Wer macht Karriere und verdient ein hohes Gehalt? Beginnen wir mit der Intelligenzthese. Die legendäre Perry-Vorschulstudie, die sich in den sechziger Jahren mit einem gesonderten Förder-Programm für benachteiligte Kinder in den USA einsetzte, kam zu dem überraschenden Ergebnis: Das Programm führte nicht zu einem höheren Intelligenzquotienten, aber tatsächlich zu geringeren Verhaftungen und höheren Gehältern. Nach langer Analyse fiel auf: Man hatte nicht die Intelligenz der Kinder, sondern die Persönlichkeit gefördert. Darauf setzte die psychologische Persönlichkeitsforschung, die analysierte, wie Persönlichkeit, Gefühle und beruflicher Erfolg zusammenhängen.

In der Sozialpsychologie der USA war lange das Fünf-Faktoren-Modell prägend: 1. Offenheit für Erfahrungen, 2. Extraversion, 3. Gewissenhaftigkeit, 4. Verträglichkeit und 5. emotionale Stabilität. Die beste Kombination für Karrieren? Extrovertiertheit und Gewissenhaftigkeit. Und die Gehaltsentwicklung? Eine Studie von Ellen Nyhus und Empar Pons aus dem „Journal of Economic Psychology" zeigt einen überraschend klaren Befund: Emotionale Stabilität sorgt für Gehaltssteigerung.

Das Problem von Karrieren ist die Überzuversicht des Kandidaten und die Unausweichlichkeit, mit der er in den Beförderungsturnieren siegt (vgl. brand eins 10/2008 ). Aber wie sieht es mit der Moral aus, wenn man dann Macht hat? Es ist eine doppelbödige Verbindung: In einer aktuellen Studie der Kellogg School of Management und dem Institut für Verhaltensökonomik der Universität Tilburg hat sich folgende Formel bestätigt: Macht macht heuchlerisch. Konkret: Je höher die Karrierestufe, desto wahrscheinlicher ist es, dass man von anderen höhere moralische Standards einfordert als von sich selbst.

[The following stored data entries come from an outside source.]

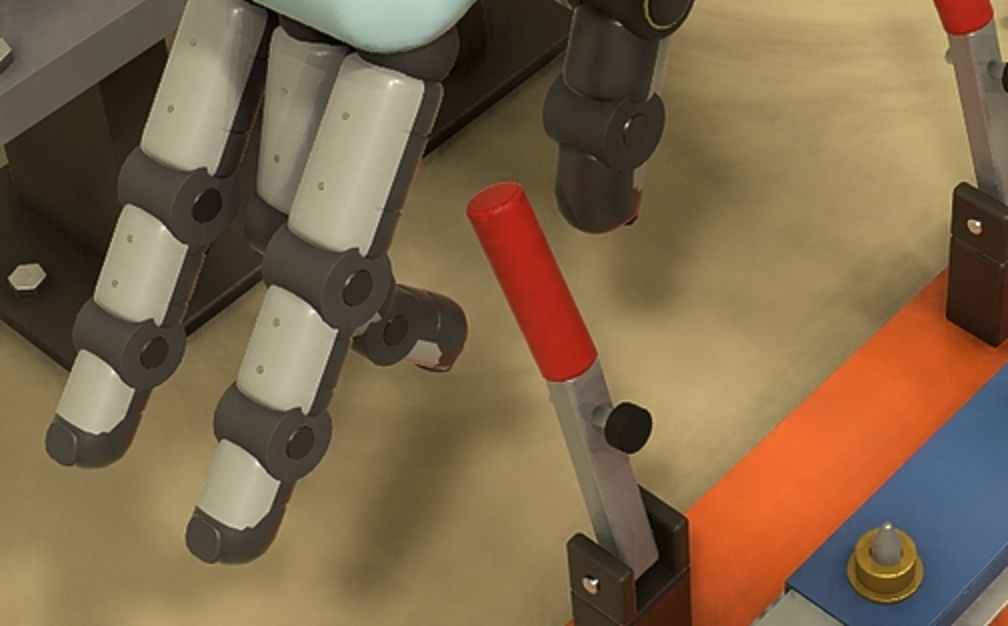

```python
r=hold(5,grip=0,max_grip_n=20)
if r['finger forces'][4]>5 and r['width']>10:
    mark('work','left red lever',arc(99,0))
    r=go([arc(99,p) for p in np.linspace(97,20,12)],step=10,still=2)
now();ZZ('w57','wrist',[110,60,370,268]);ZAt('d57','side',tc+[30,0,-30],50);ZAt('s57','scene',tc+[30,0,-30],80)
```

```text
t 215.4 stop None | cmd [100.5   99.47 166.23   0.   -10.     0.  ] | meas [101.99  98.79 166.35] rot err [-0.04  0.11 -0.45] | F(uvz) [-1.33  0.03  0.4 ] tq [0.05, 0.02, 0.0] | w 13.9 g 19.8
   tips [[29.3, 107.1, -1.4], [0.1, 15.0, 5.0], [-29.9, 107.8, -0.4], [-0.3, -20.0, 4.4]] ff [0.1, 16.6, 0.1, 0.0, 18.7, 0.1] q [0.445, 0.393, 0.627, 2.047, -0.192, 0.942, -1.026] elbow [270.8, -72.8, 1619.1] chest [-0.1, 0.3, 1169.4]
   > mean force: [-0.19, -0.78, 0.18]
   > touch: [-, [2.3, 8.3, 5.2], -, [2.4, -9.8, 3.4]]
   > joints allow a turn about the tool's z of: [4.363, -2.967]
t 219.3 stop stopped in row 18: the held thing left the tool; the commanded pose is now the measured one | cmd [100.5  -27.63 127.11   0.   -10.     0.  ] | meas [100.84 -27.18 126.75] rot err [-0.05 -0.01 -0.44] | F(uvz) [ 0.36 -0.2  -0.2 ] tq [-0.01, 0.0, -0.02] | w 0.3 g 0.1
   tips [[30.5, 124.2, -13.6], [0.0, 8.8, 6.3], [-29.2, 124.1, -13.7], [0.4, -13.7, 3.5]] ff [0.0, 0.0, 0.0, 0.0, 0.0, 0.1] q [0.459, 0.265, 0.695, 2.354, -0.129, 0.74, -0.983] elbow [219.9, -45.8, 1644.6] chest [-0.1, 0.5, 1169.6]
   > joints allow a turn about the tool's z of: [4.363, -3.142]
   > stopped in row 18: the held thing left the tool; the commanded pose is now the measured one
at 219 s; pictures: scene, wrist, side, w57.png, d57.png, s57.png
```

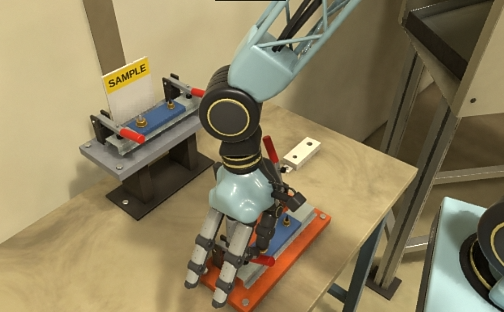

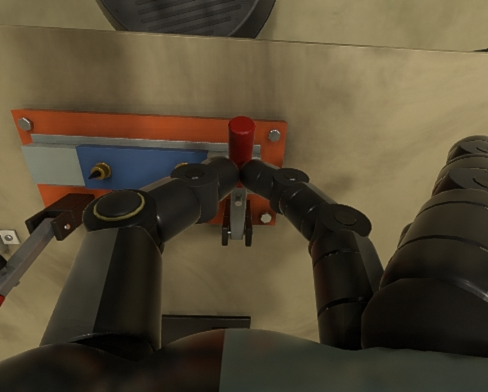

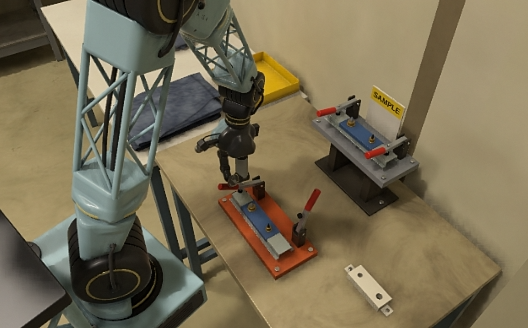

Wer öffentlich Wasser predigt, senkt die Wahrscheinlichkeit, von anderen hinterfragt zu werden. Ein Befund war eindeutig: Wer das Gefühl hat, Macht zu haben, lebt doppelzüngig, wer das Gefühl hat, Macht verliehen bekommen zu haben, lebt authentischer. Wer keine hat, lebt moralischer.

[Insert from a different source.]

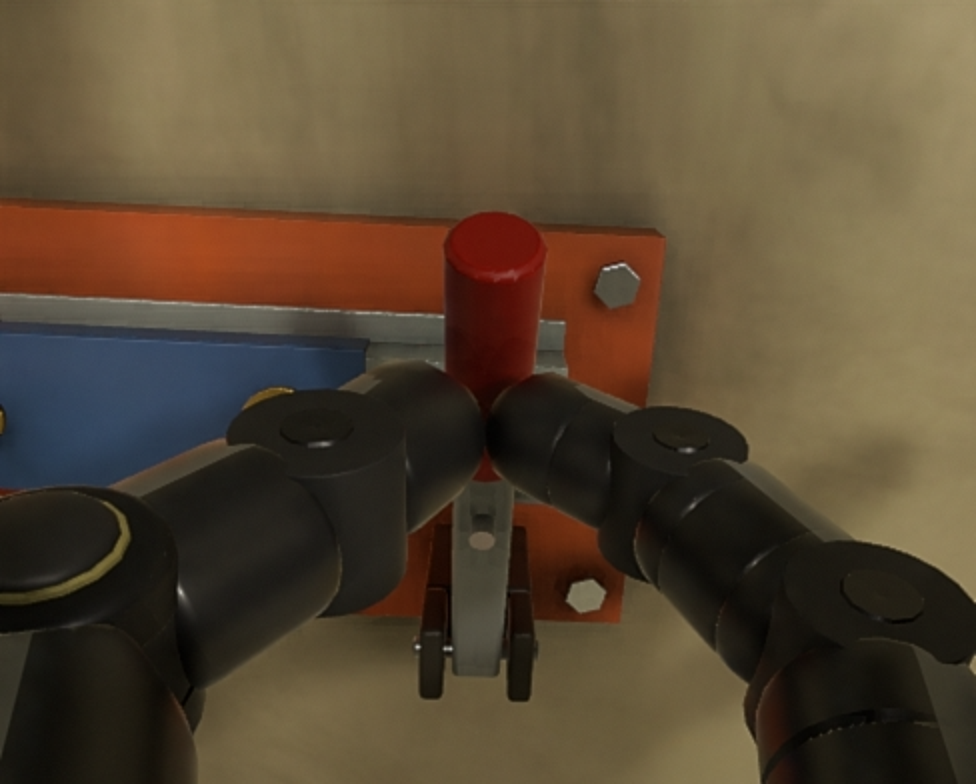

Krisen entstehen, wenn in einem Kapitalismus der Gefühle Emotionen unternehmerisch rational angeheizt werden (zum Beispiel die Gier der Konsumenten und Kapitalanleger) und gleichzeitig Wissenschaft und Management Gefühle in einem emotionalen Kapitalismus negieren (etwa durch Ausblendung der Angst oder der Sinnverluste in der Arbeit). Wir brauchen ein Management, das demütiger mit doppelbödiger Moralrhetorik umgeht, mutiger in der Empathie ist und kuratorisch, also sorgend um emotionale Stabilität, Extrovertiertheit und Gewissenhaftigkeit der Organisation und ihrer Mitglieder bemüht ist. Wenn wir die Normalität der Krise annehmen, dann sind Universitäten, Management und auch Politik gefordert, sich diesen Homo sentimentalis genauer anzuschauen. Die Hirnforschung ist schon wieder dran - und gibt Entwarnung: Empathiefähigkeit ist angelegt. Dann also mal: mit Gefühl.



Der Artikel erschien in der brand eins vom Oktober 2011.